Some interesting points about selling digital comics:

1/ Apple take 30% right off the bat.
2/ In the case of Wanted, Comixology then splits 50/50 with the publisher.
3/ Then the publisher pays the agent and creative team out of the remaining cash depending on their deal.

Even if you don’t go through Apple, Comixology’s percentage looks to be pretty high as well. I’m not sure what printing and distribution costs are on paper comics, but I’d be surprised if they were as high as Apple and Comixology’s.

Mark Millar:

In hard numbers, the digital comic is normally half the price of the paper comic, but you have just as many percentages to pay out as a creative team to an electronic distributor and publisher. So effectively the creative team is getting half as much money.
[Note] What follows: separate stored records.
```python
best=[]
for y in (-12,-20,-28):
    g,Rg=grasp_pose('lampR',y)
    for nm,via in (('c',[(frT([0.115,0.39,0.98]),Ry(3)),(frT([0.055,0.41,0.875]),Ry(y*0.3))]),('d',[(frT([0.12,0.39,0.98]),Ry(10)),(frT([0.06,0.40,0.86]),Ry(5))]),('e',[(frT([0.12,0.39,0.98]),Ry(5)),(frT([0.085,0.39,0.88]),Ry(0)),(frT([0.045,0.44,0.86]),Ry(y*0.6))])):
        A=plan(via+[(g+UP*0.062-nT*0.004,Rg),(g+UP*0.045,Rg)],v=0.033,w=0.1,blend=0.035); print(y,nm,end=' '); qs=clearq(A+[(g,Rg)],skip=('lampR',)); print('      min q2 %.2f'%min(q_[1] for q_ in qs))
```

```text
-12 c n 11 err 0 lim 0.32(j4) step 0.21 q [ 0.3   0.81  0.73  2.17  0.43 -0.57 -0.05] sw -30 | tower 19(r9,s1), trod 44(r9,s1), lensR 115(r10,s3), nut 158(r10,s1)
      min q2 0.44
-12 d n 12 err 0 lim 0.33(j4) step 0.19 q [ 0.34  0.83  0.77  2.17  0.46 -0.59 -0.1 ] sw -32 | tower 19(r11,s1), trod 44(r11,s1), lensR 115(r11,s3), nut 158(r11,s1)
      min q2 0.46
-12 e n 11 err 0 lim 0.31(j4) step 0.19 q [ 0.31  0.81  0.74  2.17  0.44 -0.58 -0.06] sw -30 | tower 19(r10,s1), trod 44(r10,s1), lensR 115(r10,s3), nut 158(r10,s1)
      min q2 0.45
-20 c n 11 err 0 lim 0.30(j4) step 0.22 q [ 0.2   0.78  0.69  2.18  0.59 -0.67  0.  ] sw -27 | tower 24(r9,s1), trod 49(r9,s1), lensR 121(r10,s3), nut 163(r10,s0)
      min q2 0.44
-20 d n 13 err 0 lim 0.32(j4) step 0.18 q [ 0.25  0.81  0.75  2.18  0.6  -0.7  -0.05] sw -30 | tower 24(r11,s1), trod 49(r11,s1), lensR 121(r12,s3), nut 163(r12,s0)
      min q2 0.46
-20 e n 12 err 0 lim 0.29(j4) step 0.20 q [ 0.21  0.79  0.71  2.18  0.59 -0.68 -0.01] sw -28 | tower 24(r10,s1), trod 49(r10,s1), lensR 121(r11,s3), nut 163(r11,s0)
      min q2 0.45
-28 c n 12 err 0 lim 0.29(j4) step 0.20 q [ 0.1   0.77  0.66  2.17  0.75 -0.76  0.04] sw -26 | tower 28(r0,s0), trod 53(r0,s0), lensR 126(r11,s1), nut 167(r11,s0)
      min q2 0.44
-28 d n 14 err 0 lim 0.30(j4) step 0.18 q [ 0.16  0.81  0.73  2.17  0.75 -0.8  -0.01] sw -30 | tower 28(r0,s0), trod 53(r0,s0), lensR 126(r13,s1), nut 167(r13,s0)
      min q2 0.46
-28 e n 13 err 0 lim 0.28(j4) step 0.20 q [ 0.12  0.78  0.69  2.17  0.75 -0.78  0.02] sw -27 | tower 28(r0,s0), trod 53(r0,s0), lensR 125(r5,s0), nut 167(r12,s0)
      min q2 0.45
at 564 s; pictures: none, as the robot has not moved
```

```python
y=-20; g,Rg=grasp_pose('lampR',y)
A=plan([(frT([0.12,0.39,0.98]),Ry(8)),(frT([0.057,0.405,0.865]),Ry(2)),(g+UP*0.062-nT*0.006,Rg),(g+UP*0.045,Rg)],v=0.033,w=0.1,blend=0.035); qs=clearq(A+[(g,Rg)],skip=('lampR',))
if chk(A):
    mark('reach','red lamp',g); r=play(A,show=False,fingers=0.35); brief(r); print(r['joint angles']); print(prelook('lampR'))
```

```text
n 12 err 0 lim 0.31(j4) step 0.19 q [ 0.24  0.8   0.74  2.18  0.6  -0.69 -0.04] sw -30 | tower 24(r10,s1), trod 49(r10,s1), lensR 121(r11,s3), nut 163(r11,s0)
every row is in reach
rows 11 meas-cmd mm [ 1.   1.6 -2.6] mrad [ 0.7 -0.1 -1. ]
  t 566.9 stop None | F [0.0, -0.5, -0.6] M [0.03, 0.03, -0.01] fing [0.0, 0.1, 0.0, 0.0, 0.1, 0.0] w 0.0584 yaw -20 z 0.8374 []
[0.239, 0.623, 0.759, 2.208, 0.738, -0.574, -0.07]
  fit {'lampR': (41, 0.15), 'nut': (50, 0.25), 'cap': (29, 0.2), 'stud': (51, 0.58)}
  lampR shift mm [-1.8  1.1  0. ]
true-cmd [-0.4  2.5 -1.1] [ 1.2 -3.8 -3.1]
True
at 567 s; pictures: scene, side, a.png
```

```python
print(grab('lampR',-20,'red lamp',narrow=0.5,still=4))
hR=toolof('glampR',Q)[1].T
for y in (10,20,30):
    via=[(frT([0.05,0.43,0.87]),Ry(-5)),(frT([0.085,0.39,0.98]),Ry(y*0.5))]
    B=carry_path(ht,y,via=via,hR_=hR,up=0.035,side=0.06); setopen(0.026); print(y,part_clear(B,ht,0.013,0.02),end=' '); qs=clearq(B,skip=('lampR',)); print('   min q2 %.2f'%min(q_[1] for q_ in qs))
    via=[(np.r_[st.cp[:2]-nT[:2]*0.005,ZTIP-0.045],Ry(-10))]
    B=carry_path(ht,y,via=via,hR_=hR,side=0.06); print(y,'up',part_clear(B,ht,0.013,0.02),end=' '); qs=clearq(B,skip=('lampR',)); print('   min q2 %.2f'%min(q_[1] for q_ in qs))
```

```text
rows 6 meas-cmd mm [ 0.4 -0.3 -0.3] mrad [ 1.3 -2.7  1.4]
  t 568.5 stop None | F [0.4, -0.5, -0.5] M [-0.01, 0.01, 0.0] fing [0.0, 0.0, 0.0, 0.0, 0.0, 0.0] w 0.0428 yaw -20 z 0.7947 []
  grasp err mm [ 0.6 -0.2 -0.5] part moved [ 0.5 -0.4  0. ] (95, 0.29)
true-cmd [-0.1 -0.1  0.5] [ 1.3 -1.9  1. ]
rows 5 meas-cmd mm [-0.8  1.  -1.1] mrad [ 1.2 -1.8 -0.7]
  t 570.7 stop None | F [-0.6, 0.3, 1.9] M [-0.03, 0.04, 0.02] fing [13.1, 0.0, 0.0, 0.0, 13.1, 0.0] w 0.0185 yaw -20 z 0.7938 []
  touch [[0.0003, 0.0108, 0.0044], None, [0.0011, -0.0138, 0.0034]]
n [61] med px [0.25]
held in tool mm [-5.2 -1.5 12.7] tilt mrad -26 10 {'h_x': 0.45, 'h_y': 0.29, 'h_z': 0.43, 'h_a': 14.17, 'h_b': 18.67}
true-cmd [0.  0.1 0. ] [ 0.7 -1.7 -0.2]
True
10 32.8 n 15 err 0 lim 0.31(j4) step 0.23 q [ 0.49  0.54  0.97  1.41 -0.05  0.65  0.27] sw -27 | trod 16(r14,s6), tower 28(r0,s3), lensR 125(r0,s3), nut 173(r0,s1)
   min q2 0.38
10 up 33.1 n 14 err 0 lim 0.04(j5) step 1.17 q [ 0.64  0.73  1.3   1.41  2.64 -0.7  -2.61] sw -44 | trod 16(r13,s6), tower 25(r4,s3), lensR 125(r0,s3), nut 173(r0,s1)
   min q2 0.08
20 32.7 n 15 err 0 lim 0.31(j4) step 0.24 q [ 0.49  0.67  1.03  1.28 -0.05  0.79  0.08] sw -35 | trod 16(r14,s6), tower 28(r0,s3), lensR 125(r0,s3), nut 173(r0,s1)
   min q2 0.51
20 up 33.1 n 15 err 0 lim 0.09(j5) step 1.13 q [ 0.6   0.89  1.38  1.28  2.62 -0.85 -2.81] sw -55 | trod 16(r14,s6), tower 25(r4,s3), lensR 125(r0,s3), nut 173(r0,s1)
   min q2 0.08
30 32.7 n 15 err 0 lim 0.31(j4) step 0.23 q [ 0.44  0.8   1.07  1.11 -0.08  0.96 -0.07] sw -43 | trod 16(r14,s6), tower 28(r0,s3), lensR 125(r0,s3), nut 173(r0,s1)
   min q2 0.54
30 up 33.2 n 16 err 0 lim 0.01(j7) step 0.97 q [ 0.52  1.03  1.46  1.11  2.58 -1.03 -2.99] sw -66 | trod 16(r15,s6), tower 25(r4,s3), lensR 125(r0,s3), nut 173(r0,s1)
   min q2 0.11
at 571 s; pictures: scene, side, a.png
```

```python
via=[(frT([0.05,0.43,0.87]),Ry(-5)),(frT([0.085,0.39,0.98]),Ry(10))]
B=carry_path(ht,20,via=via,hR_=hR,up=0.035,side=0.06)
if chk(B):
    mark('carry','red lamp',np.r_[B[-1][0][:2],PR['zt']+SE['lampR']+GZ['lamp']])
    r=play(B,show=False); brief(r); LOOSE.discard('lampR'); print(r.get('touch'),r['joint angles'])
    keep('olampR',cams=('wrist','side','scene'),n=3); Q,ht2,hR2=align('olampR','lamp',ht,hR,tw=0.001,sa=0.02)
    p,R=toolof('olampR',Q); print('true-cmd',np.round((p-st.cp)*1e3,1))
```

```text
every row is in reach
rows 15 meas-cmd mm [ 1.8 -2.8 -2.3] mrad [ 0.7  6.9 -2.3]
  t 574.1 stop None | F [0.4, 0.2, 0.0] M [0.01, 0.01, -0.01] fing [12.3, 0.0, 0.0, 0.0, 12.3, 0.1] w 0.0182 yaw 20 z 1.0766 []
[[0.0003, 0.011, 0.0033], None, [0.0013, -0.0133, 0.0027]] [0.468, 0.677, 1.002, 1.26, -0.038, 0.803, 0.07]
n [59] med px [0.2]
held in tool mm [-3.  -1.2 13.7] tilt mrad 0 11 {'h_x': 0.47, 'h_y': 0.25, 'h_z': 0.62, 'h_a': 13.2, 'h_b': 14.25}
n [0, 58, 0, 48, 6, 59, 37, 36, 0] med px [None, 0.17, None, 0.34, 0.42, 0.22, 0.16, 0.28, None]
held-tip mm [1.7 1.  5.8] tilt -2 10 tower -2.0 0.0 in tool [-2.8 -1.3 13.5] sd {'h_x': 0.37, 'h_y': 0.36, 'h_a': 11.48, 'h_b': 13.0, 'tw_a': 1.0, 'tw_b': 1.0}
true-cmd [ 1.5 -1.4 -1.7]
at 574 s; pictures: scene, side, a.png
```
For creators, this isn’t great and for comic stores this is awful. I don’t mind paying thirty percent to a local store where my friends work and the guys care about the product. But do I want this money going to Apple?

Millar makes some great points about the finances situation, but let’s keep in mind that right now most of the comics sold digitally were released months and years ago. It wouldn’t be a stretch to assume that most of the current digital comics sales are gravy on top for everyone involved.  Put another way, the paper comics have already had their sales run with or without the existence of digital comics.

The real issue comes with how to deal with day and date book releases. There’s still a sizable audience of potential comics readers that have no interest or ability to buy paper comics. How are these people going to be served without being cast aside?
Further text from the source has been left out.